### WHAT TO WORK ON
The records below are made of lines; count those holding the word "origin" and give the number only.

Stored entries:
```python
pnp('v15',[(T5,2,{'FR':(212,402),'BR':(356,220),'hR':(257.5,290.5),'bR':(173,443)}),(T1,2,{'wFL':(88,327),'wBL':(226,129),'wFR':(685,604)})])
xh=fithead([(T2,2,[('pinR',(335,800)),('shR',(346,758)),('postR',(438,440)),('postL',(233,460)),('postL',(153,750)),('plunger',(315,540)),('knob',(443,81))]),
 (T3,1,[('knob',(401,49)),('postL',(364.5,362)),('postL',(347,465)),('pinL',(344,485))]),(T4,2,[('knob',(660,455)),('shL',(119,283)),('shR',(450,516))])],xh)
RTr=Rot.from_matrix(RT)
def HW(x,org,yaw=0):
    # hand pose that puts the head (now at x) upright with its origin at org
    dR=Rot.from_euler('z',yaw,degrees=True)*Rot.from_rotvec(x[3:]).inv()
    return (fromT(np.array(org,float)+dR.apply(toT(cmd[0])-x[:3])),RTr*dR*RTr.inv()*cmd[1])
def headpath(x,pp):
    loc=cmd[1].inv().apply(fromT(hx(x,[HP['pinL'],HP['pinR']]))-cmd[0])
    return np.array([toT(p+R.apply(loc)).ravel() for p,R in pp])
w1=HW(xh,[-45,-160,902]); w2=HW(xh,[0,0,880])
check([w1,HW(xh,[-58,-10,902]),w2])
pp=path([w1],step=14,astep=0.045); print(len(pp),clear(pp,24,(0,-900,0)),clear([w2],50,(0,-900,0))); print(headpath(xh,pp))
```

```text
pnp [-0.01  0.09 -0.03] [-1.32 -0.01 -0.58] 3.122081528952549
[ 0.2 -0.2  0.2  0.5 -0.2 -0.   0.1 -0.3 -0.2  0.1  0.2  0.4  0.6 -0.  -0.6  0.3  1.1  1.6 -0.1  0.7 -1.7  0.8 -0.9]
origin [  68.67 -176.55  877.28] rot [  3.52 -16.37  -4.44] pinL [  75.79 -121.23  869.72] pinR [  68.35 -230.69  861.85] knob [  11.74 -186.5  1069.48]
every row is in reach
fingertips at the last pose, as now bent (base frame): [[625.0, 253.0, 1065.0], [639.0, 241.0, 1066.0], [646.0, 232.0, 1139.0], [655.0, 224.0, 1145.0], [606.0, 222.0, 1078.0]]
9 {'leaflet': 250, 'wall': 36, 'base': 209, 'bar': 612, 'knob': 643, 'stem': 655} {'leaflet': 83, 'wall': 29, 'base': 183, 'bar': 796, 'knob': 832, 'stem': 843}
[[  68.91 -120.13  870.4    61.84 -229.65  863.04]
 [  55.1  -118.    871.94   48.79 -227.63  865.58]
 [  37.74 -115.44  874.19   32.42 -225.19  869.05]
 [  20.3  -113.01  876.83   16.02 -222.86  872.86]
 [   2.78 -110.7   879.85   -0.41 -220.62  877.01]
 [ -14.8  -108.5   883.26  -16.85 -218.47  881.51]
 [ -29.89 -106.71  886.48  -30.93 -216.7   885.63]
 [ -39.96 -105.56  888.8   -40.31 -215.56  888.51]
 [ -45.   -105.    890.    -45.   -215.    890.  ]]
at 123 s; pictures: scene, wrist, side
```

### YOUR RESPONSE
2